Performance or Merit Payments (PERA Rule 1.20F(3))
Under the revised rule, if the employer intends for a performance or merit payment to be compensation for services rendered, and PERA determines that it is includable and is not intended to manipulate HAS, the payment will be includable. By removing the specific criteria from the prior rule, the employer has additional latitude to demonstrate whether the intent is for the payment to be an includable performance or merit payment or to be a non-includable bonus. The employer must still practice and demonstrate a structured procedure for making these payments.
A performance or merit payment of 2% of salary paid in a lump-sum to an employee that is intended to be a recognition of sustained performance over an evaluation period will be considered PERA-includable salary.
One-time Payments (PERA Rule 1.20F(7))
Under the revised rule, if the employer intends for a one-time payment to be compensation for services rendered, and PERA determines that the payments are includable and not intended to manipulate HAS, the employer will no longer be required to meet the criteria of the prior one-time payment rule. This will again allow the employer to demonstrate whether the intent is for the payment to be an includable one-time payment or to be a non-includable bonus.
A one-time payment of $200 for all staff paid in lieu of a base-building salary increase will still be considered PERA-includable as long as the employer intends these payments to be compensation for services rendered. This determination will be true even if the employer does not formally pre-approve the payment prior to the fiscal year. For example, a Board resolution or formal notification to staff that payment will be made and the intention for that payment to be salary.
If there is extra money in the employer’s budget and the intention is for that payment to be a bonus, such as a thank you paid around the holidays, then the payment would not be PERA-includable. Bonuses remain explicitly excluded from the statutory definition of salary. This would also be true if only a select few employees were chosen to receive a one-time payment from a budget surplus, if it is intended to be a bonus rather than payment for services rendered.
When will the new rules be in effect?
The new rules will go into effect on January 1, 2021, and will apply to payments made on or after that date.
What if an employer received a determination on a policy or payment prior to January 1, 2021, does the policy need to be resubmitted to PERA for review?
If you received a determination from PERA that payments made under an ongoing policy such as a cash-in-lieu or a performance/merit plan are PERA-includable, and the policy is still being applied in the same manner, there is no reason to resubmit to PERA for another determination.

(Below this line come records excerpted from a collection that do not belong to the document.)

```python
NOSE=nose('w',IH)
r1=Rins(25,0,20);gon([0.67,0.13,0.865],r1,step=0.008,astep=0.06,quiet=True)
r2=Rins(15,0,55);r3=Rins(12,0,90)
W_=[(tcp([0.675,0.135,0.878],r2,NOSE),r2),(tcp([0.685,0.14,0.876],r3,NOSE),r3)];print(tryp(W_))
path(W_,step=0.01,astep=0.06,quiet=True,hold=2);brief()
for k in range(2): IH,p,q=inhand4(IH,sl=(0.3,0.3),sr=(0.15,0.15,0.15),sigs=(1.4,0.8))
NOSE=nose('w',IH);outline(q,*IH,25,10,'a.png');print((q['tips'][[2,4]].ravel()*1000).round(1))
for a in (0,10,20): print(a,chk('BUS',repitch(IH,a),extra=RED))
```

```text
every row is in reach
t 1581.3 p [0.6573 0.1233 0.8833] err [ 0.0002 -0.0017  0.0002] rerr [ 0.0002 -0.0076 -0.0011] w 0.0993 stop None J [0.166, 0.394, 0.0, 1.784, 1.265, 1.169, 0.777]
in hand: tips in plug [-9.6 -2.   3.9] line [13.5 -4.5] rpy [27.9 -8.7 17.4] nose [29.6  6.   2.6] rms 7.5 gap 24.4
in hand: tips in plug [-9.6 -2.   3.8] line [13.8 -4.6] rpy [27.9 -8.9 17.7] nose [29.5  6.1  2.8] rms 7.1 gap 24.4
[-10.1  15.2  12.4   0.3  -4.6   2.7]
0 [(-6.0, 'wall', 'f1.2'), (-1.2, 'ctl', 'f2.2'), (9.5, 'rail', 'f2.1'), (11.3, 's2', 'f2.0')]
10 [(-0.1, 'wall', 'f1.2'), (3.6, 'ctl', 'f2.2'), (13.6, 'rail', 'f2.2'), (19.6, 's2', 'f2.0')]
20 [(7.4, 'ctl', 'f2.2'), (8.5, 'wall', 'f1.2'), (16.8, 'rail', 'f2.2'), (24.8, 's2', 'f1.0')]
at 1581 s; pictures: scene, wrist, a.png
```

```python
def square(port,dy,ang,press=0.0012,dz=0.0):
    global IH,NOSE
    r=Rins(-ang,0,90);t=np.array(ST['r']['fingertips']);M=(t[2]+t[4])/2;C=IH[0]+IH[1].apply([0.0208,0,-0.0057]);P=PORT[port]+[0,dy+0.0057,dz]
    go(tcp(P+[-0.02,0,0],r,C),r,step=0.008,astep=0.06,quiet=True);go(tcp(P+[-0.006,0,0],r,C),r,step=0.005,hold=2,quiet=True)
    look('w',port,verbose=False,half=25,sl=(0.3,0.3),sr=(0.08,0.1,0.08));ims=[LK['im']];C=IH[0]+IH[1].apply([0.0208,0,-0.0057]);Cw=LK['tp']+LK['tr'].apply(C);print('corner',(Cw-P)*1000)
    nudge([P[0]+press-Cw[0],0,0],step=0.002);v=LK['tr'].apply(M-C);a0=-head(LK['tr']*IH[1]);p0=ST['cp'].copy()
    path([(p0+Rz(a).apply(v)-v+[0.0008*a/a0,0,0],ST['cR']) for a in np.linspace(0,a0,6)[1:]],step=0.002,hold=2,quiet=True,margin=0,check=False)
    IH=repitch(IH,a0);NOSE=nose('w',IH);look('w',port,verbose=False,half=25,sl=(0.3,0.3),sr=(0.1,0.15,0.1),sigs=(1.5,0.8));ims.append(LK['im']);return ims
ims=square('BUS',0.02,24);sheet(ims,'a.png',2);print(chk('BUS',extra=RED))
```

If there has been a change to the policy that may change the previous determination or if you feel the determination could be viewed differently based on the new rule, you can resubmit the policy for review. Any new PERA determinations will apply prospectively to payments made on or after January 1, 2021.
If you had a previous payment reviewed, PERA’s determination will stand as it was made under the rules in effect at the time the payment was made. Only payments made on or after January 1, 2021 should be submitted for review.